Pour conclure, la conception des EIAH peut être complexe. Elle nécessite plusieurs étapes et il faut constamment remodeler l’outil numérique. De plus, il faut faire attention à divers aspects. En effet, il faut savoir qu’il manque encore beaucoup d’études sur l’effet des technologies numériques et celles existantes montrent une hétérogénéité des effets sur l’apprentissage. De surcroît, toutes les technologies ne sont pas adaptées à tous les apprenants, il faut ainsi prêter attention au design pédagogique et ne pas hésiter à utiliser, par exemple, les traces laissées lors de l’utilisation d’un outil.

Bibliographie

  • Leroux, Monteil, J.-M., & Huguet, P. (2017).

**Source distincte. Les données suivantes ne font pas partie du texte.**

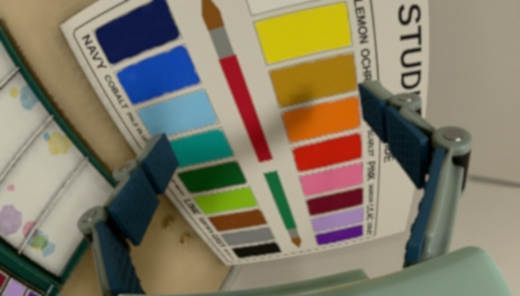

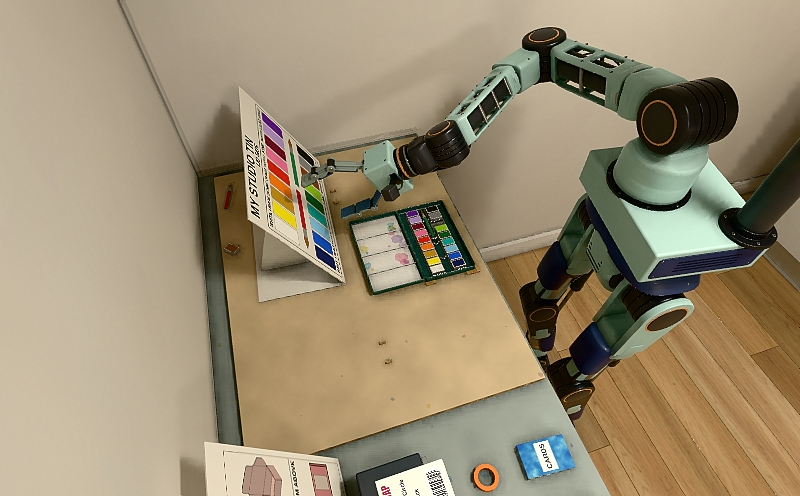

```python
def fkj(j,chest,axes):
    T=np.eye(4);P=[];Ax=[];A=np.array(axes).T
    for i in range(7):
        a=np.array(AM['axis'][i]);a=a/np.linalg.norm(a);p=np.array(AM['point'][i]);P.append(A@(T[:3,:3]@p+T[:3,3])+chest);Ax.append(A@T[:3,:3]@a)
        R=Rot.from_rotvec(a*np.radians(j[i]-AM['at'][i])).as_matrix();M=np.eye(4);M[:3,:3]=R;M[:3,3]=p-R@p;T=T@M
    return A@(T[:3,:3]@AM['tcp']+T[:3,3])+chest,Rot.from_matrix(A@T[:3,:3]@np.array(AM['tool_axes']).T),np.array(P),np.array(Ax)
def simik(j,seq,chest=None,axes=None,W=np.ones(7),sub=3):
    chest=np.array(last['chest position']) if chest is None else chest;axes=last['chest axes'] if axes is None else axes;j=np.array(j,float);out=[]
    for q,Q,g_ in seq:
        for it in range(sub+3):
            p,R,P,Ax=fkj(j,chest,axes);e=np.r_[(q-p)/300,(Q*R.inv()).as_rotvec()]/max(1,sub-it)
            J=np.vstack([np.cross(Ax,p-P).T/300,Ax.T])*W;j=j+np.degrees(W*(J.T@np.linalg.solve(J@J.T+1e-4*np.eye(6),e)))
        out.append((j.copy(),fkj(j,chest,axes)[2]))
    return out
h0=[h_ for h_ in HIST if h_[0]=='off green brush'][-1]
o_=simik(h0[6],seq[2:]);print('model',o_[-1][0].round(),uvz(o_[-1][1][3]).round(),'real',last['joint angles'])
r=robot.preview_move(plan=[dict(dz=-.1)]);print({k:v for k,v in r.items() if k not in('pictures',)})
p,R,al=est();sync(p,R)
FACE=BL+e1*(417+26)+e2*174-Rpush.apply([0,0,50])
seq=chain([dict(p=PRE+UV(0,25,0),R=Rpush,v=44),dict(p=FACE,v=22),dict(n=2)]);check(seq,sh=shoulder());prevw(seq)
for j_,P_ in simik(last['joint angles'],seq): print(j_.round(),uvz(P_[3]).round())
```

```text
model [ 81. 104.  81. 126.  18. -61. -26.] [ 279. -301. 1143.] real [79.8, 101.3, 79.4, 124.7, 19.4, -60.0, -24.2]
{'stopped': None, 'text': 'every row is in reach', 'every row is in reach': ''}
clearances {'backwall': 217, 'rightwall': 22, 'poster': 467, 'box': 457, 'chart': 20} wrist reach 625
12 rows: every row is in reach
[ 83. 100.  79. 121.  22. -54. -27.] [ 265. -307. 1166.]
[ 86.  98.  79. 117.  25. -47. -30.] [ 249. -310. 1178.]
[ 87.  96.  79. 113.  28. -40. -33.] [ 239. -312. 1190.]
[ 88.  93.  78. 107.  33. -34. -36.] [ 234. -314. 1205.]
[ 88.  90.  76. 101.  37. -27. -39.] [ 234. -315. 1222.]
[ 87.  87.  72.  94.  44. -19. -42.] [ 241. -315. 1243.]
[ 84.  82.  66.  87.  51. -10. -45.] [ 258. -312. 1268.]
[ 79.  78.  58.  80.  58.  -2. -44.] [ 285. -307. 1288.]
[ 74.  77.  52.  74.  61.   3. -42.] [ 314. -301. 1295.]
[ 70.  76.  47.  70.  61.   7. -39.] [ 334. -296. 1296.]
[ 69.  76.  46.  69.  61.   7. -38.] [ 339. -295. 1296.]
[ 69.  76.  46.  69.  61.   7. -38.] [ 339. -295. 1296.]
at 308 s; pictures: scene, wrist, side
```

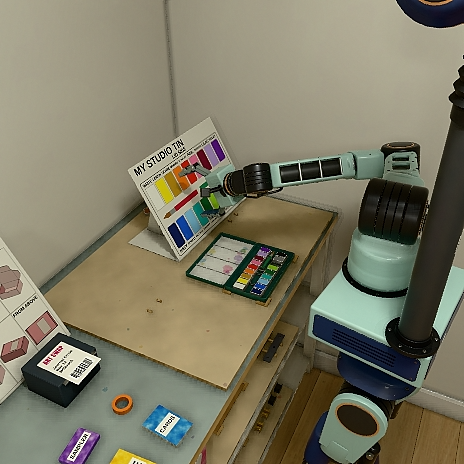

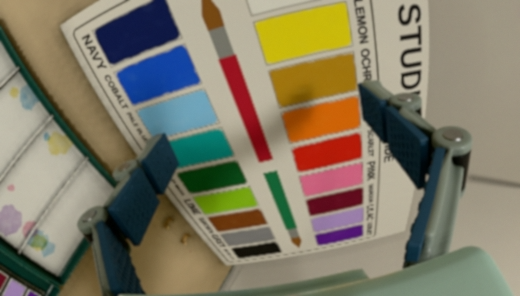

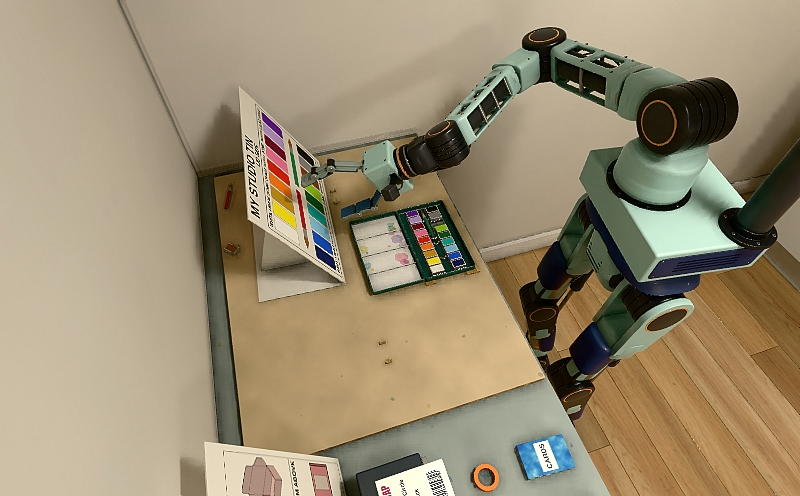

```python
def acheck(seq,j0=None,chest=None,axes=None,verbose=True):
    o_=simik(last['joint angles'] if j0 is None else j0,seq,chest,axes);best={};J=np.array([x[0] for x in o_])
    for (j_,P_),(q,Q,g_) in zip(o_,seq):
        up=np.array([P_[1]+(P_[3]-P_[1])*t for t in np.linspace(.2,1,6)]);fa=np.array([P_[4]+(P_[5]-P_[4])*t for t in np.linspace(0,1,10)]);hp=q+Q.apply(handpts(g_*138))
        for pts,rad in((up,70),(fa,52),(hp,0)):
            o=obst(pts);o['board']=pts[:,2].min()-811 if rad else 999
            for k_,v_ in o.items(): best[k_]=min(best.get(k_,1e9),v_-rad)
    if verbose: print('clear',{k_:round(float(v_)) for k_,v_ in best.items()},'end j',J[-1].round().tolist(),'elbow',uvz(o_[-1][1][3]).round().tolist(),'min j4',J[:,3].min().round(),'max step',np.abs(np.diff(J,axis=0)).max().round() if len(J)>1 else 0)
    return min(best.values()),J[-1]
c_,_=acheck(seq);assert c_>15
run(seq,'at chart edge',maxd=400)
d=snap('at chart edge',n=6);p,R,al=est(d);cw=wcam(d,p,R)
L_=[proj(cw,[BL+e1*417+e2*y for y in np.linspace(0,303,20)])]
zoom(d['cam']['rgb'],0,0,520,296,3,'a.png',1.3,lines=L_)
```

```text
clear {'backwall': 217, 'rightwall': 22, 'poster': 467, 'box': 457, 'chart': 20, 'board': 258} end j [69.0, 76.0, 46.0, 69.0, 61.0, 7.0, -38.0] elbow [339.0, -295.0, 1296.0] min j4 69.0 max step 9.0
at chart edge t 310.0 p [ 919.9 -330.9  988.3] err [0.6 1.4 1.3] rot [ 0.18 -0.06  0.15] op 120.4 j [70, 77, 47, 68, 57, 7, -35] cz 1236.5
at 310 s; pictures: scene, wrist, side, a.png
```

Apprentissages scolaires et technologies numériques : Une revue critique des méta-analyses. L’année Psychologique, 117(4), 433–465. https://doi.org/10.4074/S0003503317004018
  • Mayer, R.E. (2010). Apprentissage et technologie. In H. Dumont, D. Istance & F. Benavides (Eds). Comment apprend-on ? : La recherche au service de la pratique (pp. 191-209). Éditions OCDE.
  • Tchounikine, P., & Tricot, A. (2011). Environnements informatiques et apprentissages humains. In C. Garbay & D. Kayser (Eds.), Informatique et Sciences Cognitives : influences ou confluences ? (pp. 167-200). Ophrys/MSH.